ABSTRACT
The application of biochar to soil is a highly durable nature‐based carbon dioxide removal (CDR) pathway. It provides certifiable climate‐change mitigation, with mean carbon residence times exceeding 1,000 years, and additional co‐benefits for soil health and fertility.
Biochar persistence in soil depends on both intrinsic material properties and environmental factors. Its longevity is determined not only by the polyaromatic structure of the biochar itself but also by soil mineralogy, biological activity, and climatic conditions.
Biochar aging involves both decomposition and stabilization processes. The complementary mechanisms of decomposition and stabilization include interactions of biochar with minerals and native organic matter, as well as aggregations with soil particles that maintain its long‐term persistence.
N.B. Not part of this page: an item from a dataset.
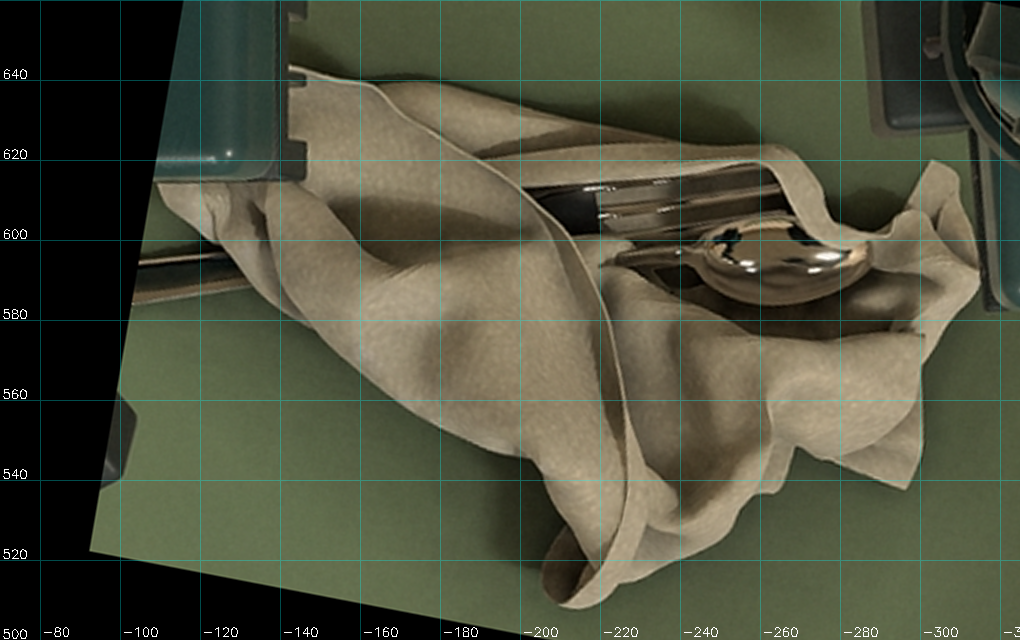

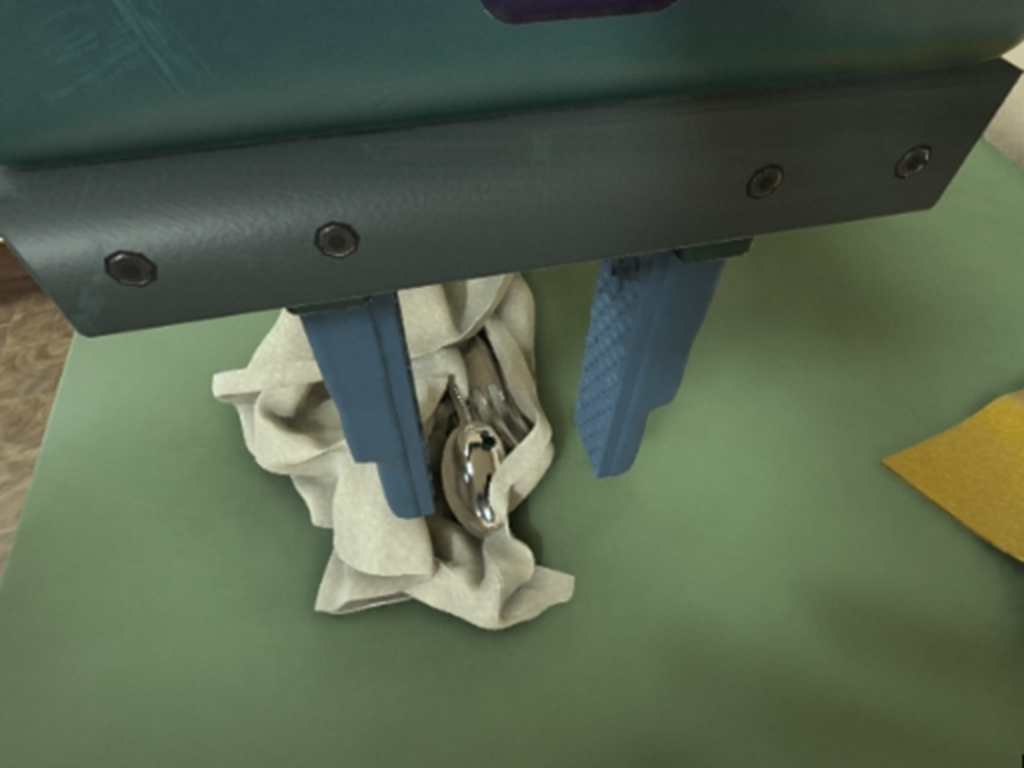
Biochars and inertinite‐ranked fossil coals cannot be equated. Inertinite has been protected from biotic and abiotic oxidation for millions of years through burial in sediments and inclusion in minerals under high pressure and temperature. Biochar produced today in modern pyrolysis facilities is a fundamentally different material.
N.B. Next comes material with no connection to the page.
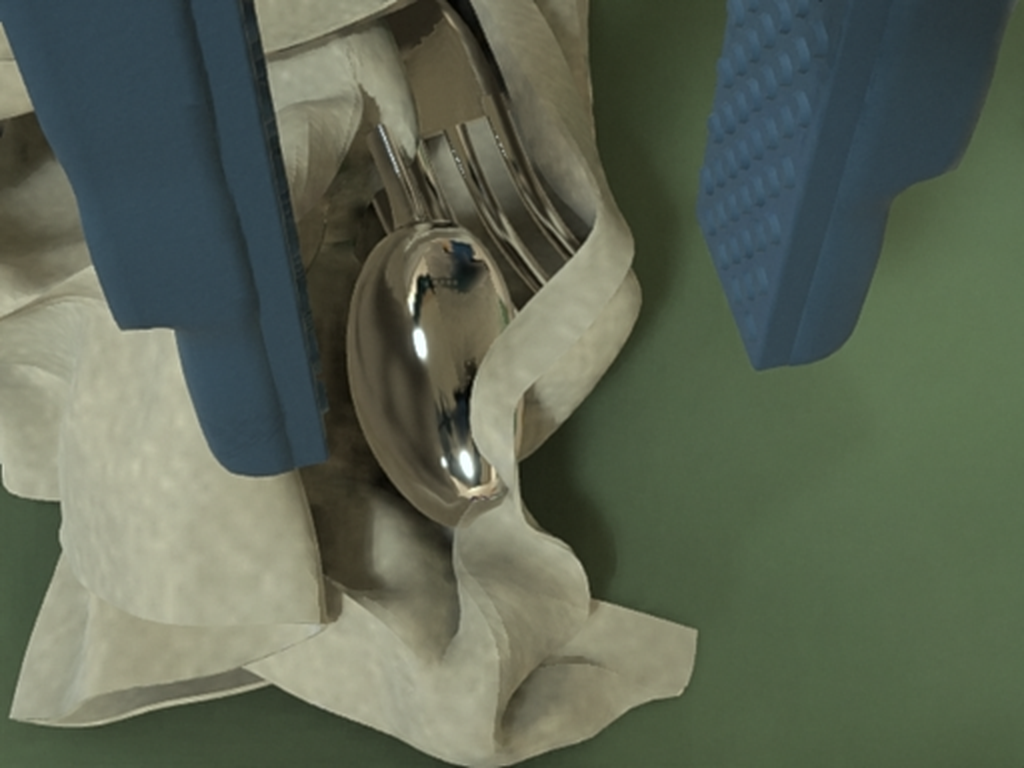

No carbonaceous material is completely inert. Field and laboratory studies consistently show measurable, though small, mineralization across a wide range of biochar types. Declaring that soil‐applied biochar carbon persists at 100% over millennia is inconsistent with current scientific understanding.
Analytical proxies indicate relative, but not absolute, biochar persistence.
Policy definitions of biochar CDR should reflect climate‐relevant timescales. The degree of persistence should be estimated on the order of centuries rather than millennia, supported by registered material properties, traceable application data, conservative modeling, and continued long‐term field experiments for model validation.